His decades of experience contrasts with rookie 16-year-old Kabiru Garba, another northerner from Katsina state, who was sent down to Lagos alone by his family last year.

He rents a bed on the mainland, where the bulk of the city's population lives, takes a bus every morning to the wealthier island neighbourhood of Ikoyi and then begins walking the streets.

He clicks two small pieces of metal together as he moves, an audible calling card to alert potential customers that he is approaching.

Some of his most loyal patrons include the private drivers parked outside the island's office buildings and the dock workers at the Lagos Boat Club, where membership is restricted to the ultra-elite.

Abdulrahaman said he regularly does 35 manicures and pedicures each day, while Garba explained that he tops out at roughly 16, putting the daily income he earns in sometimes oppressive heat at about $4.00.

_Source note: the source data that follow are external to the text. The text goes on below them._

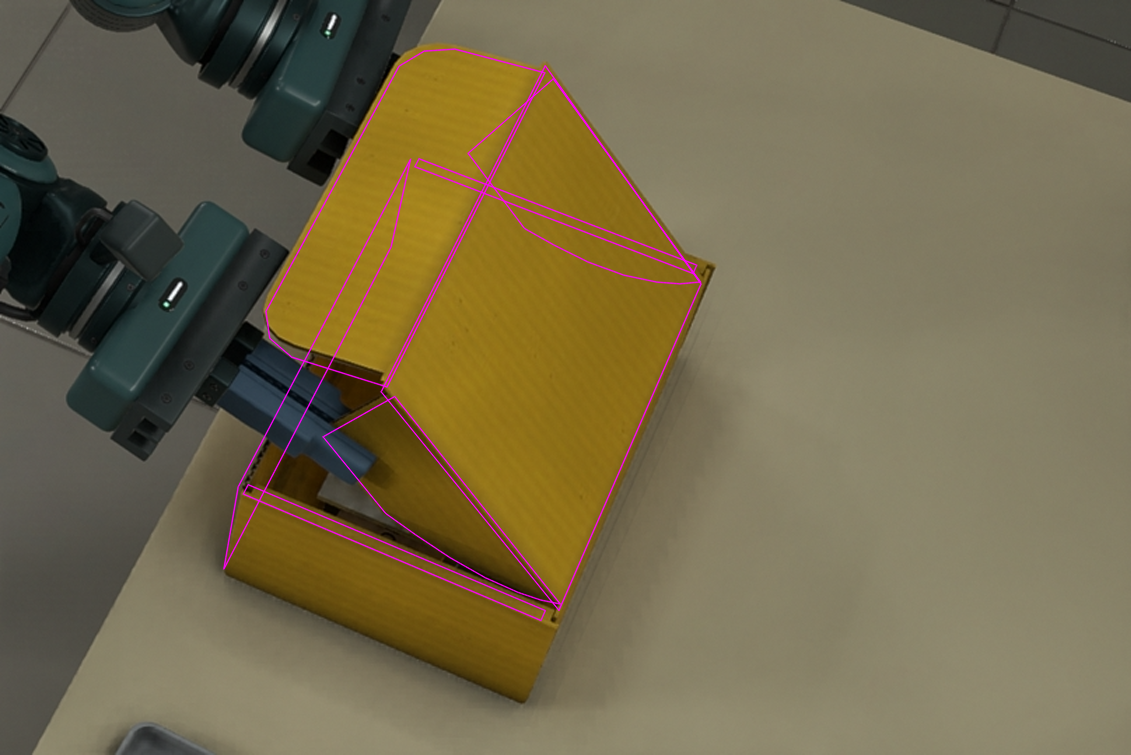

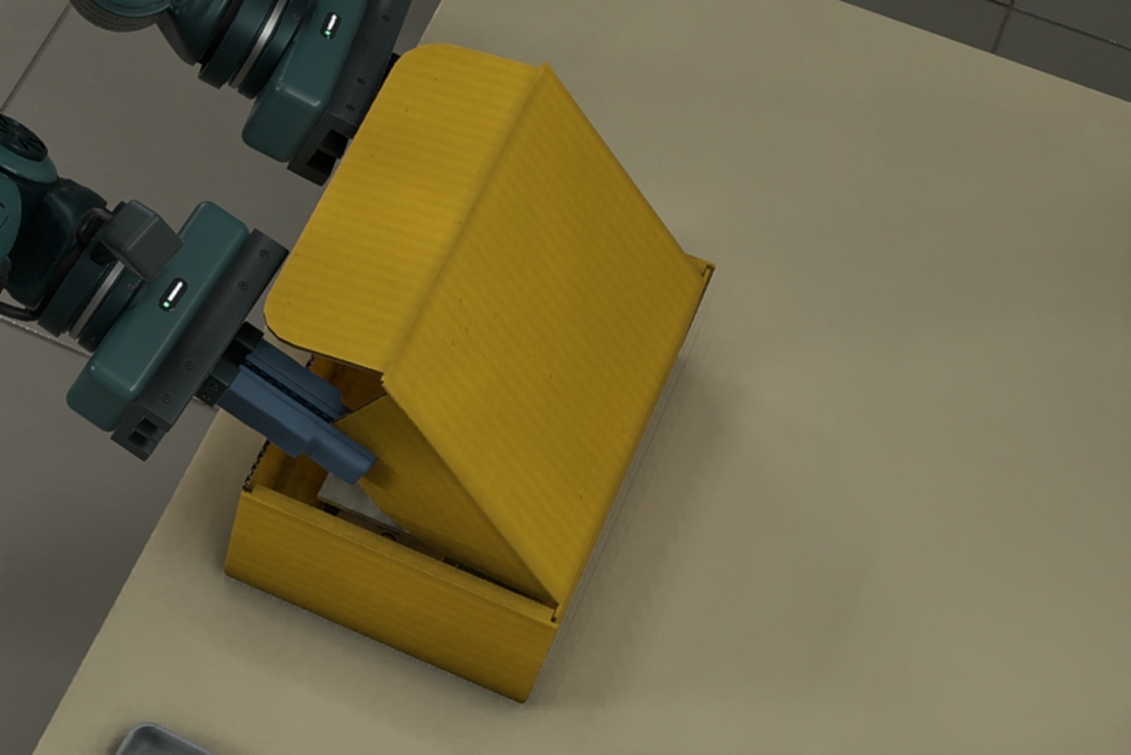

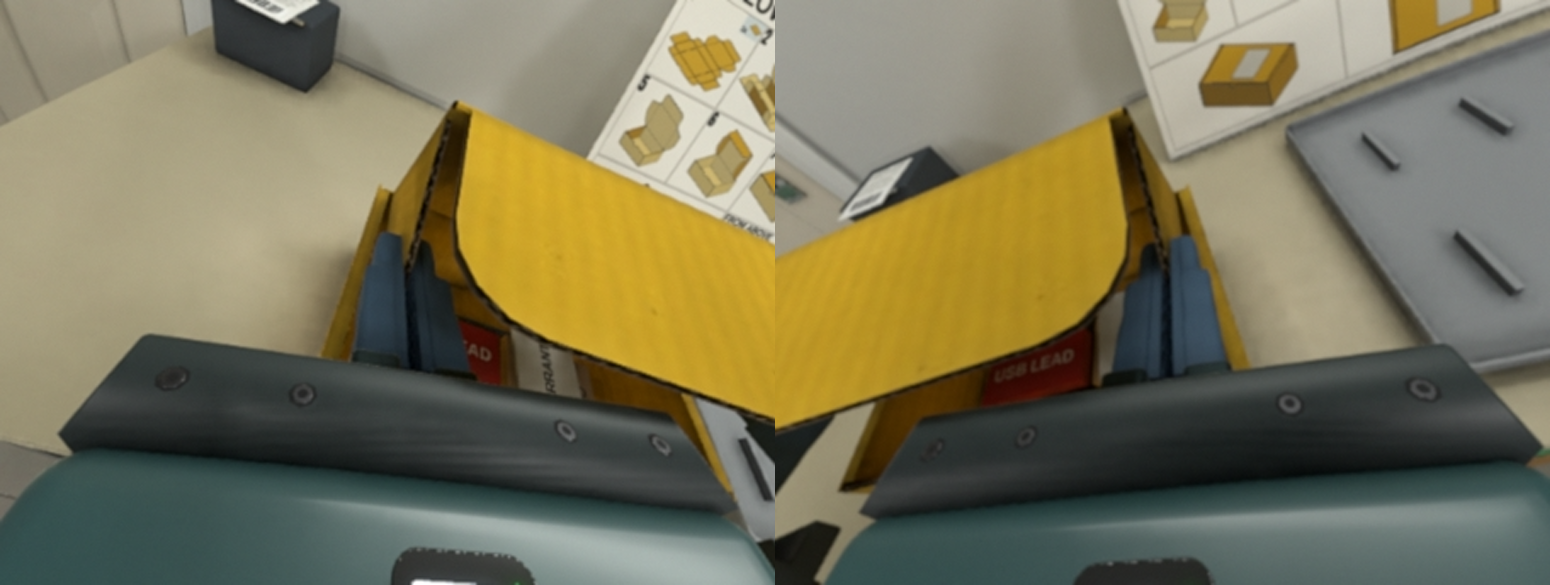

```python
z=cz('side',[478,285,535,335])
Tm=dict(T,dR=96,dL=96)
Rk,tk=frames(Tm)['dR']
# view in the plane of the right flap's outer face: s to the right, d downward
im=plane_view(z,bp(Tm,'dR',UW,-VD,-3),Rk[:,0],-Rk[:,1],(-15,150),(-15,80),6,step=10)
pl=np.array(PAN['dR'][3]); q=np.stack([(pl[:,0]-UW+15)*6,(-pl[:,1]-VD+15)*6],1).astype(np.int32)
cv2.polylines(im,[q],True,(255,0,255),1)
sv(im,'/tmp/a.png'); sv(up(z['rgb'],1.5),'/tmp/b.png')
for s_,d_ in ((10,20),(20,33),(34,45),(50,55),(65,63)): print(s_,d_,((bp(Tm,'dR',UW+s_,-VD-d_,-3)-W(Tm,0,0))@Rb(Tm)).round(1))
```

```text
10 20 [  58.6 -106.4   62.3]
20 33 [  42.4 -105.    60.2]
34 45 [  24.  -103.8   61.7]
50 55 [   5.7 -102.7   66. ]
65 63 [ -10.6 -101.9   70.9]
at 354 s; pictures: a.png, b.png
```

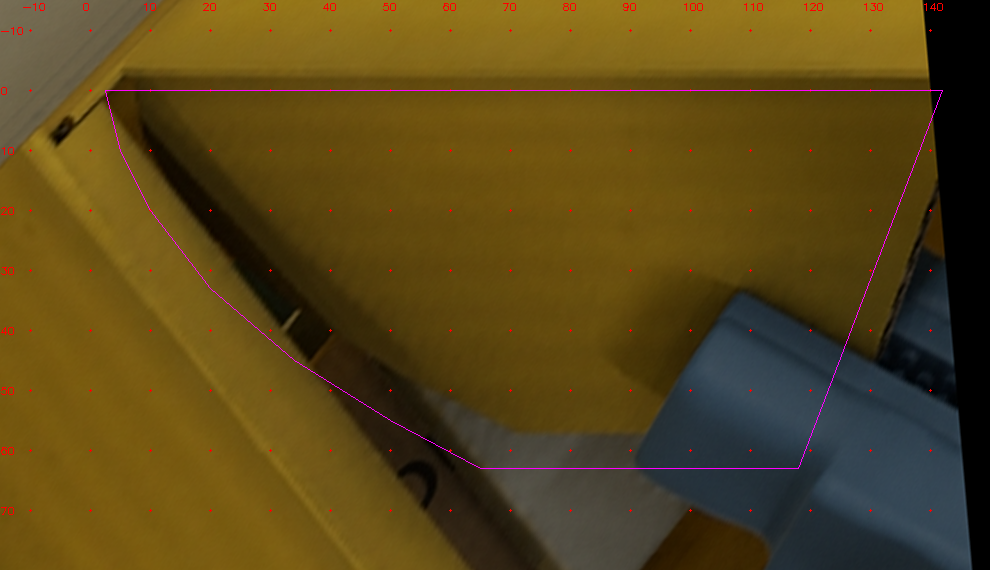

"I'm used to being tired," said Garba, with a poorly fitting red baseball cap worn skewed to the right side of his head.

A number of customers said they had no problem whatsoever with sitting for a pedicure on a tattered bench next a parking lot, or above a sewer filling up with waste.

'Captain' Lucky Paul of the boat club, 52, said of trimming his nails at home: "I used to...but sometimes my (clippers) go missing."

Haruna, the polo club worker, said there are times when he has been forced to cut nails, although, he insisted, he does not trim his own.

"I do it for my girlfriend," he said. "Sometimes I pay for somebody else to do it for her, but she likes it more for me to do it."